I feel so guilty writing this but I don’t know how to proceed. My eldest son is six, nearly 7. I love him & my love for him is unconditional....but I don’t always like him. He’s a complex, emotional character, very intense & more often than not his glass is half-empty. I do so much for him, & with him, but he’s never content. He’s clever, and unfortunately this often manifests in social manipulation.

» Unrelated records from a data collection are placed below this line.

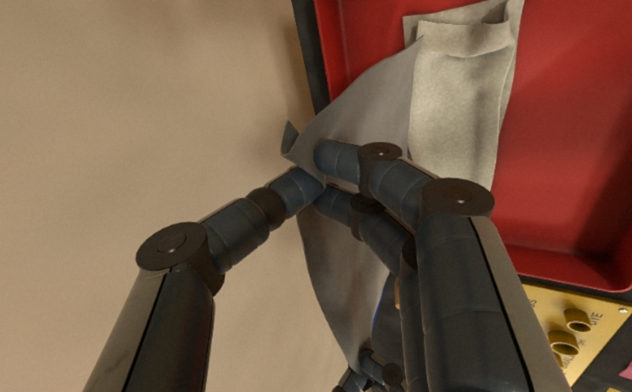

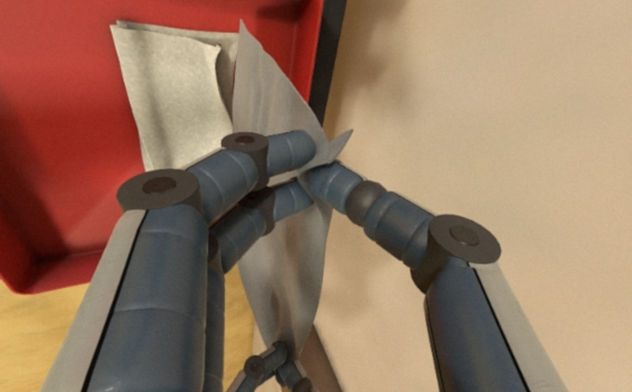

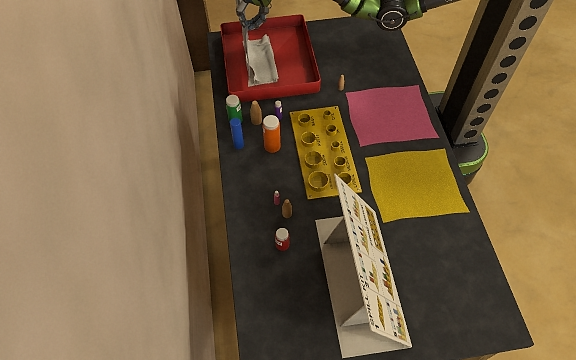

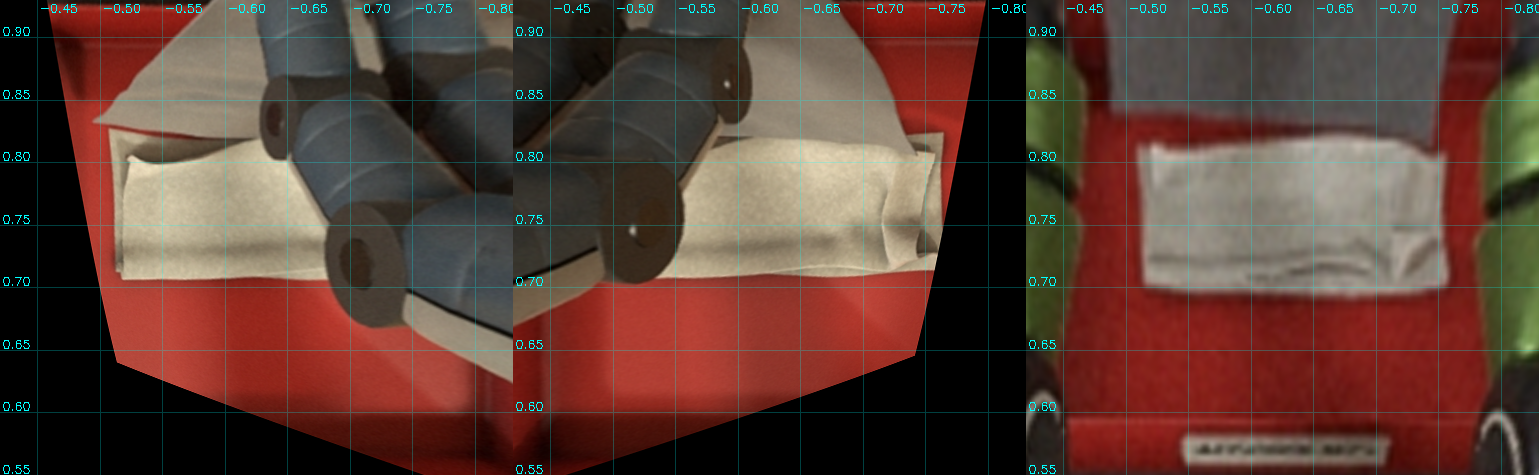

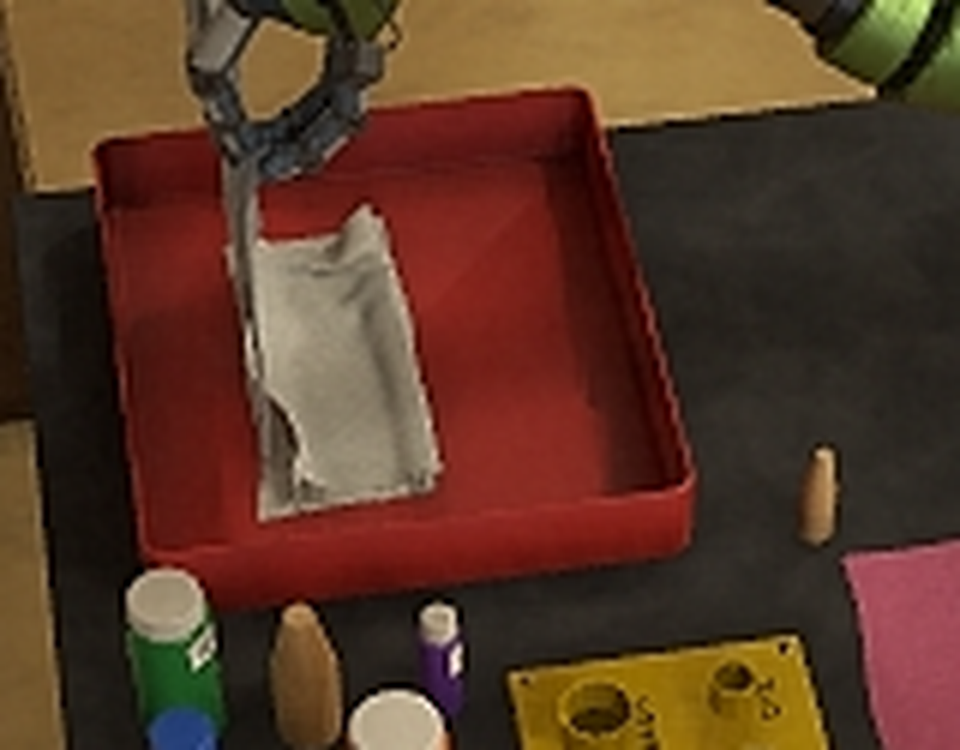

He plays people off against one another, & his idea of humour is to purposefully agitate others, doing or saying things that he knows will get a negative reaction. He’ll whine and verbally agitate until people snap ... & it’s not as if he’s lacking in attention or bored. I take him out, to the park, to swimming, he has play dates with friends from school. I make sure I give him one-on-one time as well - I took him to the local farms over Oct half term where we spent whole days looking round/doing activities.
He has a sweet side & is a very good big brother (my other son is 2.)
I think what’s alarming me about my feelings is 1) I’ve never really found him enjoyable to be around, & I don’t feel easy in his company. I could give him the world on a late & he’d find something to moan about.
- His peers find him difficult to be around - the games he initiates have to be his way. He’s always in a fight to be the one in control. Other kids get tired of his intensity & tell him to leave them alone. He just annoys them, in the same way he annoys me.
I’m beginning to think it’s personality rather than social conditioning, as his brother is the polar opposite - laid back, happy-go-lucky, content to be loved & just happy in his own skin.
I hate the way I feel about him but he just stresses me out. I can only deal positively with him in short doses & then I want to get away. It’s also alarming to see others reacting to him in the ways that sum up how I feel most of the time. I realise he’s a child & I do show him lots of love & cuddles. I just find him very high maintenance & I worry that others do too.